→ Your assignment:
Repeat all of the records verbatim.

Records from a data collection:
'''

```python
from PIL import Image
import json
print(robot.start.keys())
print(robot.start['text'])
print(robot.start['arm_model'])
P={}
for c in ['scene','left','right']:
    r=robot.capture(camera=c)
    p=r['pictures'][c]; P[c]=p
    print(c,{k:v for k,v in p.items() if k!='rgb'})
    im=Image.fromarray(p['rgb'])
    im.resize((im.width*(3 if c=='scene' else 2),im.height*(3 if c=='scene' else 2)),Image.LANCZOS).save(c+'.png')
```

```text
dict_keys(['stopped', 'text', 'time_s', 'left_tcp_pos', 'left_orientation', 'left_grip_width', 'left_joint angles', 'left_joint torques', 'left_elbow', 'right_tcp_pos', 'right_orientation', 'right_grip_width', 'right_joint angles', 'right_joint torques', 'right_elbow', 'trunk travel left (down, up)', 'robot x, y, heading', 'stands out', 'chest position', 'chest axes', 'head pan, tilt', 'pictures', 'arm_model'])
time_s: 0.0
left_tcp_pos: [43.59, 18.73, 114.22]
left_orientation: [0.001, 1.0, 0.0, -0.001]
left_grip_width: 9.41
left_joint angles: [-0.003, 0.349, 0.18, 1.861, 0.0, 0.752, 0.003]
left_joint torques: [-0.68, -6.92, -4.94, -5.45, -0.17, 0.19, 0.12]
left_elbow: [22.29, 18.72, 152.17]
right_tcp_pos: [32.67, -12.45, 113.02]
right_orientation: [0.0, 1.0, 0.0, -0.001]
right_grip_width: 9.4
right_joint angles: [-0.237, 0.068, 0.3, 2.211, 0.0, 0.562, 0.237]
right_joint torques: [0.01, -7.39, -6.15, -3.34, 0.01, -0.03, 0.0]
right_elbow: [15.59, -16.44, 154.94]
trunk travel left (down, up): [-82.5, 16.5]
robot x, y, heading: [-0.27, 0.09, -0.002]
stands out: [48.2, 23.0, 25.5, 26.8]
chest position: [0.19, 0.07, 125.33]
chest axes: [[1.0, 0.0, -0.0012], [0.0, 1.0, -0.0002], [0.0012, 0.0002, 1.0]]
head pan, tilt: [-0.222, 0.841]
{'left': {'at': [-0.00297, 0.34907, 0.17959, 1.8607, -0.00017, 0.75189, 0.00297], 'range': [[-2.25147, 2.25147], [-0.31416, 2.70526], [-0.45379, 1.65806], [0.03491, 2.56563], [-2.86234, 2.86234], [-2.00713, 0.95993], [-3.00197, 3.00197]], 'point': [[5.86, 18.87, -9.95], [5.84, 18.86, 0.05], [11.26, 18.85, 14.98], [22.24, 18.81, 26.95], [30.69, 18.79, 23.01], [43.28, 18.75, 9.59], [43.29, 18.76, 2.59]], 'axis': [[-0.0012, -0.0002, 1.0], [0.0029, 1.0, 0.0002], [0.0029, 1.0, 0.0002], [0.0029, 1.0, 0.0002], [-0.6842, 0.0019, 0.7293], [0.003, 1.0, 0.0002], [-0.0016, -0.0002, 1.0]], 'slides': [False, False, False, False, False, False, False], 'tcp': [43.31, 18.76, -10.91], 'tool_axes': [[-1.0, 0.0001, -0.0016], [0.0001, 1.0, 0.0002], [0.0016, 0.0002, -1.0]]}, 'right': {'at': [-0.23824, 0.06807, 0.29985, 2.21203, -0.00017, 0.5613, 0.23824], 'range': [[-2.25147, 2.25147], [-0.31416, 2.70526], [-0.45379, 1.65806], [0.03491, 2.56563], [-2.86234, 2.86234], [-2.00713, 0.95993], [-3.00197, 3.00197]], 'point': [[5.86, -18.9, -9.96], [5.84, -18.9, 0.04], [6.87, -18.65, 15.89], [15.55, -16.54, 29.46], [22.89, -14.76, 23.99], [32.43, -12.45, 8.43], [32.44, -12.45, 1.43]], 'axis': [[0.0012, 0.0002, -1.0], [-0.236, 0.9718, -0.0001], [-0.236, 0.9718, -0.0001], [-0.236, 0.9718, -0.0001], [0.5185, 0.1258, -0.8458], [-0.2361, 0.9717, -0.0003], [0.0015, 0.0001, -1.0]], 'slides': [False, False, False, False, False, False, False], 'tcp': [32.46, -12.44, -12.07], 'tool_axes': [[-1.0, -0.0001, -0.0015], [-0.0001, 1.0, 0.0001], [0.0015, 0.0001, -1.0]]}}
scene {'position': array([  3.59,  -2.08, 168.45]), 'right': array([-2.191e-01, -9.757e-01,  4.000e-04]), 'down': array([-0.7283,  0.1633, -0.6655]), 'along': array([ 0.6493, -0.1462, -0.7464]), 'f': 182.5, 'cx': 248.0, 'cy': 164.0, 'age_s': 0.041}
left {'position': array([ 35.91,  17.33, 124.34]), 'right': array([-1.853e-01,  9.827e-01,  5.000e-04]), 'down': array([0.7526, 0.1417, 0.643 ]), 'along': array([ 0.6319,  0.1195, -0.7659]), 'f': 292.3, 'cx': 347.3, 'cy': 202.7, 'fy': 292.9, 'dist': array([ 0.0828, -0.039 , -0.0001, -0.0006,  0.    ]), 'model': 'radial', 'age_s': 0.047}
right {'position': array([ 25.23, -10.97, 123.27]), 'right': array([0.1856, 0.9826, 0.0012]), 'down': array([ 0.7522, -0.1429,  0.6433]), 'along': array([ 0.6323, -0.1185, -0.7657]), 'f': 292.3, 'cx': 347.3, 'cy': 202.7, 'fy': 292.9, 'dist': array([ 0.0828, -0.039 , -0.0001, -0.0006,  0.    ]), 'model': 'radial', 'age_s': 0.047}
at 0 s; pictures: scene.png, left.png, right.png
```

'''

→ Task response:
```python
from PIL import Image
import json
print(robot.start.keys())
print(robot.start['text'])
print(robot.start['arm_model'])
P={}
for c in ['scene','left','right']:
    r=robot.capture(camera=c)
    p=r['pictures'][c]; P[c]=p
    print(c,{k:v for k,v in p.items() if k!='rgb'})
    im=Image.fromarray(p['rgb'])
    im.resize((im.width*(3 if c=='scene' else 2),im.height*(3 if c=='scene' else 2)),Image.LANCZOS).save(c+'.png')
```

```text
dict_keys(['stopped', 'text', 'time_s', 'left_tcp_pos', 'left_orientation', 'left_grip_width', 'left_joint angles', 'left_joint torques', 'left_elbow', 'right_tcp_pos', 'right_orientation', 'right_grip_width', 'right_joint angles', 'right_joint torques', 'right_elbow', 'trunk travel left (down, up)', 'robot x, y, heading', 'stands out', 'chest position', 'chest axes', 'head pan, tilt', 'pictures', 'arm_model'])
time_s: 0.0
left_tcp_pos: [43.59, 18.73, 114.22]
left_orientation: [0.001, 1.0, 0.0, -0.001]
left_grip_width: 9.41
left_joint angles: [-0.003, 0.349, 0.18, 1.861, 0.0, 0.752, 0.003]
left_joint torques: [-0.68, -6.92, -4.94, -5.45, -0.17, 0.19, 0.12]
left_elbow: [22.29, 18.72, 152.17]
right_tcp_pos: [32.67, -12.45, 113.02]
right_orientation: [0.0, 1.0, 0.0, -0.001]
right_grip_width: 9.4
right_joint angles: [-0.237, 0.068, 0.3, 2.211, 0.0, 0.562, 0.237]
right_joint torques: [0.01, -7.39, -6.15, -3.34, 0.01, -0.03, 0.0]
right_elbow: [15.59, -16.44, 154.94]
trunk travel left (down, up): [-82.5, 16.5]
robot x, y, heading: [-0.27, 0.09, -0.002]
stands out: [48.2, 23.0, 25.5, 26.8]
chest position: [0.19, 0.07, 125.33]
chest axes: [[1.0, 0.0, -0.0012], [0.0, 1.0, -0.0002], [0.0012, 0.0002, 1.0]]
head pan, tilt: [-0.222, 0.841]
{'left': {'at': [-0.00297, 0.34907, 0.17959, 1.8607, -0.00017, 0.75189, 0.00297], 'range': [[-2.25147, 2.25147], [-0.31416, 2.70526], [-0.45379, 1.65806], [0.03491, 2.56563], [-2.86234, 2.86234], [-2.00713, 0.95993], [-3.00197, 3.00197]], 'point': [[5.86, 18.87, -9.95], [5.84, 18.86, 0.05], [11.26, 18.85, 14.98], [22.24, 18.81, 26.95], [30.69, 18.79, 23.01], [43.28, 18.75, 9.59], [43.29, 18.76, 2.59]], 'axis': [[-0.0012, -0.0002, 1.0], [0.0029, 1.0, 0.0002], [0.0029, 1.0, 0.0002], [0.0029, 1.0, 0.0002], [-0.6842, 0.0019, 0.7293], [0.003, 1.0, 0.0002], [-0.0016, -0.0002, 1.0]], 'slides': [False, False, False, False, False, False, False], 'tcp': [43.31, 18.76, -10.91], 'tool_axes': [[-1.0, 0.0001, -0.0016], [0.0001, 1.0, 0.0002], [0.0016, 0.0002, -1.0]]}, 'right': {'at': [-0.23824, 0.06807, 0.29985, 2.21203, -0.00017, 0.5613, 0.23824], 'range': [[-2.25147, 2.25147], [-0.31416, 2.70526], [-0.45379, 1.65806], [0.03491, 2.56563], [-2.86234, 2.86234], [-2.00713, 0.95993], [-3.00197, 3.00197]], 'point': [[5.86, -18.9, -9.96], [5.84, -18.9, 0.04], [6.87, -18.65, 15.89], [15.55, -16.54, 29.46], [22.89, -14.76, 23.99], [32.43, -12.45, 8.43], [32.44, -12.45, 1.43]], 'axis': [[0.0012, 0.0002, -1.0], [-0.236, 0.9718, -0.0001], [-0.236, 0.9718, -0.0001], [-0.236, 0.9718, -0.0001], [0.5185, 0.1258, -0.8458], [-0.2361, 0.9717, -0.0003], [0.0015, 0.0001, -1.0]], 'slides': [False, False, False, False, False, False, False], 'tcp': [32.46, -12.44, -12.07], 'tool_axes': [[-1.0, -0.0001, -0.0015], [-0.0001, 1.0, 0.0001], [0.0015, 0.0001, -1.0]]}}
scene {'position': array([  3.59,  -2.08, 168.45]), 'right': array([-2.191e-01, -9.757e-01,  4.000e-04]), 'down': array([-0.7283,  0.1633, -0.6655]), 'along': array([ 0.6493, -0.1462, -0.7464]), 'f': 182.5, 'cx': 248.0, 'cy': 164.0, 'age_s': 0.041}
left {'position': array([ 35.91,  17.33, 124.34]), 'right': array([-1.853e-01,  9.827e-01,  5.000e-04]), 'down': array([0.7526, 0.1417, 0.643 ]), 'along': array([ 0.6319,  0.1195, -0.7659]), 'f': 292.3, 'cx': 347.3, 'cy': 202.7, 'fy': 292.9, 'dist': array([ 0.0828, -0.039 , -0.0001, -0.0006,  0.    ]), 'model': 'radial', 'age_s': 0.047}
right {'position': array([ 25.23, -10.97, 123.27]), 'right': array([0.1856, 0.9826, 0.0012]), 'down': array([ 0.7522, -0.1429,  0.6433]), 'along': array([ 0.6323, -0.1185, -0.7657]), 'f': 292.3, 'cx': 347.3, 'cy': 202.7, 'fy': 292.9, 'dist': array([ 0.0828, -0.039 , -0.0001, -0.0006,  0.    ]), 'model': 'radial', 'age_s': 0.047}
at 0 s; pictures: scene.png, left.png, right.png
```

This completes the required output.